Message218253
| Author |
neologix |
| Recipients |
alex, dstufft, ezio.melotti, neologix, pitrou, rhettinger, tim.peters |
| Date |
2014年05月11日.07:10:41 |
| SpamBayes Score |
-1.0 |
| Marked as misclassified |
Yes |
| Message-id |
<CAH_1eM2LayZoAvLeSrbZOqZKfzRuOUkH-XROeWPZfnngFcNi7w@mail.gmail.com> |
| In-reply-to |
<1399781455.11.0.0601619582936.issue21470@psf.upfronthosting.co.za> |
| Content |
> The default seeding for the random module currently used 32 bytes from
> urandom() to create the initial state of the random number generator.
> This is far less than the number of possible states 2**19937-1.

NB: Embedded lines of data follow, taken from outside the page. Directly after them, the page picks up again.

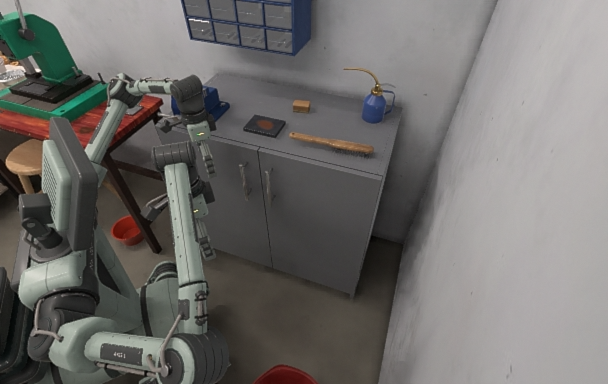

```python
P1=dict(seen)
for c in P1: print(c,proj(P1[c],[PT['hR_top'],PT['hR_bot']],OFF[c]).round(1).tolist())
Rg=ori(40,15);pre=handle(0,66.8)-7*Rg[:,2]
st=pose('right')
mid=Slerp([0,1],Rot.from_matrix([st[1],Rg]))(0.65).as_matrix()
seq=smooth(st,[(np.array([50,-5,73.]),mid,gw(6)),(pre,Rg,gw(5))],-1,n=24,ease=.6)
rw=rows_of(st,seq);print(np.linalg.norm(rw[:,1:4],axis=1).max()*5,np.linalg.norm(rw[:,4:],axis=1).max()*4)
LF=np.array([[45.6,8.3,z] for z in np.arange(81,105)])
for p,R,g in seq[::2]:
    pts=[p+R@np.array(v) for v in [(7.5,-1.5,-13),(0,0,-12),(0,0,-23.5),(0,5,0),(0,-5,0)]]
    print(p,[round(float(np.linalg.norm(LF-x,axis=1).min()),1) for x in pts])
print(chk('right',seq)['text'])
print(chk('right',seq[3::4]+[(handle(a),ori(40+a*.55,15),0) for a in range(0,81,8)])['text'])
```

I'm not a cryptography expert, but IMO 32 bytes is more than enough:
for example, ssh-keygen only reads 32 bytes from /dev/urandom when
generating a new key (and I assume the authors know what they're
doing).
So I'm not sure that "convering the state space" is a good enough
reason to increase the amount of data read: it can hut performance,
not only for the singla process case, but also because /dev/urandom is
protected by a spinlock/mutex, it can hurt workloads where multiple
processes are simultaneously reading from /dev/urandom (which is the
reason we switched to a persistent /dev/urandom FD), see e.g.

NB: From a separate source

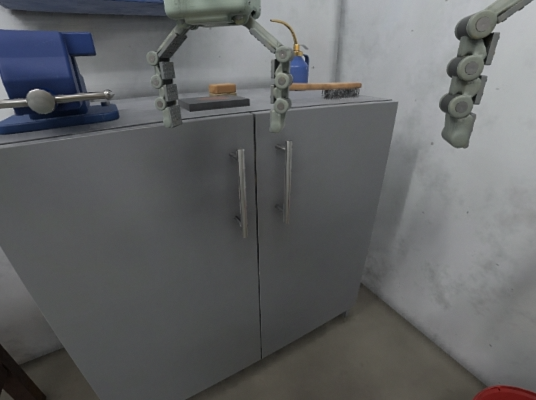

http://drsnyder.us/2014/04/16/linux-dev-urandom-and-concurrency.html
And I especially like this answer by Ted Ts'o (once again, I assume he
knows what he's talking about):
"""
Doctor, doctor it hurts when I do this. Well, then don't do that!
The reason for the spinlock is to avoid having two reads from
/dev/urandom return the same results. That would be undesirable...
If people are trying to read from /dev/urandom a huge number of times
per second, then they're doing something wrong. The real issue, as
Sebastian has pointed out, is that issue spawning a huge number of
curl processes for each request. Then hopefully curl is using
/dev/urandom to initialize its own userspace RNG (many crypto
libraries do this; most *should* do this), so you're not trying to
read from /dev/urandom for every single request. /dev/urandom is
designed for security, not for speed.